Kelima, manusia selalu diliputi oleh dosa dan kesalahan. Seandainya saja tidak ada ampunan Allah swt dan kebijaksanaan-Nya untuk hanya mempertimbangkan amal-amal yang baik saja, dengan mengenyampingkan amal jeleknya, tentu manusia tidak akan mungkin masuk ke dalam surga (Lihat QS. Az-Zumar [39] : 33-35, al-Ahqaf [46] : 16). 

Inilah di antara maksud sabda Nabi saw: 

“Ya, termasuk juga saya, kecuali jika Allah menganugerahkan ampunan dan rahmat kepadaku.”

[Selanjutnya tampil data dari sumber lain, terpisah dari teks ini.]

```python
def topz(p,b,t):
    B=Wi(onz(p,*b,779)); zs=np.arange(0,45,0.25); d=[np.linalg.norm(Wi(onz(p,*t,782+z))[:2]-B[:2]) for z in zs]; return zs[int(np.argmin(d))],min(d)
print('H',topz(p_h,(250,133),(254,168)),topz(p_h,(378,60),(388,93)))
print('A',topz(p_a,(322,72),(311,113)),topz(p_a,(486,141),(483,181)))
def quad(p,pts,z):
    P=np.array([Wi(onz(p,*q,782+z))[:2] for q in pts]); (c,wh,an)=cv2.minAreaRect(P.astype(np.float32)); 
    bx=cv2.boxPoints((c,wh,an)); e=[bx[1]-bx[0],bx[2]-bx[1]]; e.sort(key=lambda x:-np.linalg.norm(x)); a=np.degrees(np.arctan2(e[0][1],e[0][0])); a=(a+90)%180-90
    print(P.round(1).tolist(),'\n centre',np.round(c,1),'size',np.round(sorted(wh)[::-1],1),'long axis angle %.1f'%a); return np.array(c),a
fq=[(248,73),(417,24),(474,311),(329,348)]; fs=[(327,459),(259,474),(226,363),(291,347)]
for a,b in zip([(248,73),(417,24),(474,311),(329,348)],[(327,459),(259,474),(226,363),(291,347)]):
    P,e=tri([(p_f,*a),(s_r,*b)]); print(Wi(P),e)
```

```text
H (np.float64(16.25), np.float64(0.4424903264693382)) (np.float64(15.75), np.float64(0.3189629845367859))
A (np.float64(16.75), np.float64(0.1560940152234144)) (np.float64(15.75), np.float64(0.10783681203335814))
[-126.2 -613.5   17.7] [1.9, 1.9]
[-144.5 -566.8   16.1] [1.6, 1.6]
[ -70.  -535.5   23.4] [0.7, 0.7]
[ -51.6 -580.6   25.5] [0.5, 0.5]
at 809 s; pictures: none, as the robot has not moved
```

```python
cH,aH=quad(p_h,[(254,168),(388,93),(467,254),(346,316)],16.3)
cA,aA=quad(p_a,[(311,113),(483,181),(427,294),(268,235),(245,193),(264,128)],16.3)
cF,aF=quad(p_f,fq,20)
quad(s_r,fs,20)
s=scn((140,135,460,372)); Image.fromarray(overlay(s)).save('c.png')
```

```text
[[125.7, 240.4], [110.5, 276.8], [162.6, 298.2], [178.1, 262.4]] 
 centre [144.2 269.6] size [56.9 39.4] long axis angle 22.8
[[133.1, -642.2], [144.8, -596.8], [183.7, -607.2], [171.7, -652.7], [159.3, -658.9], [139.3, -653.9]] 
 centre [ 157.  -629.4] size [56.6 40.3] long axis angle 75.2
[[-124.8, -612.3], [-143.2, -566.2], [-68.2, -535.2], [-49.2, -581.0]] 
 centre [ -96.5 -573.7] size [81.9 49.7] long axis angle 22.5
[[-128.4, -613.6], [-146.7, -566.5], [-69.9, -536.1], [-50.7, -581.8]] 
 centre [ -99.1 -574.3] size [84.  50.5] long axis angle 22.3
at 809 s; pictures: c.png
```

Dari uraian panjang ini bisa ditarik kesimpulan bahwa amal tetap sebagai penyebab adanya balasan surga. Hanya berdasarkan hadits ini seseorang tidak boleh ta’ajjub (berbangga diri) dengan amalnya sendiri, karena di sana pasti ada peran rahmat Allah swt.
Dengan hadits ini juga seseorang tidak perlu takalluf (mempersulit diri) dengan amal-amal yang dikerjakannya. Tetap optimis dengan amal-amal yang sudah, sedang dan harus dikerjakan, sebagaimana tuntunan Nabi saw: saddidu, wa qaribu, wa absyiru, wa-ghdu, wa ruhu, wa syai`un minad-duljah, wal-qashda wal-qashda, semuanya itu pasti akan menyebabkan kita tablughu; sampai pada cita-cita yang diidamkan semua (surga Firdaus).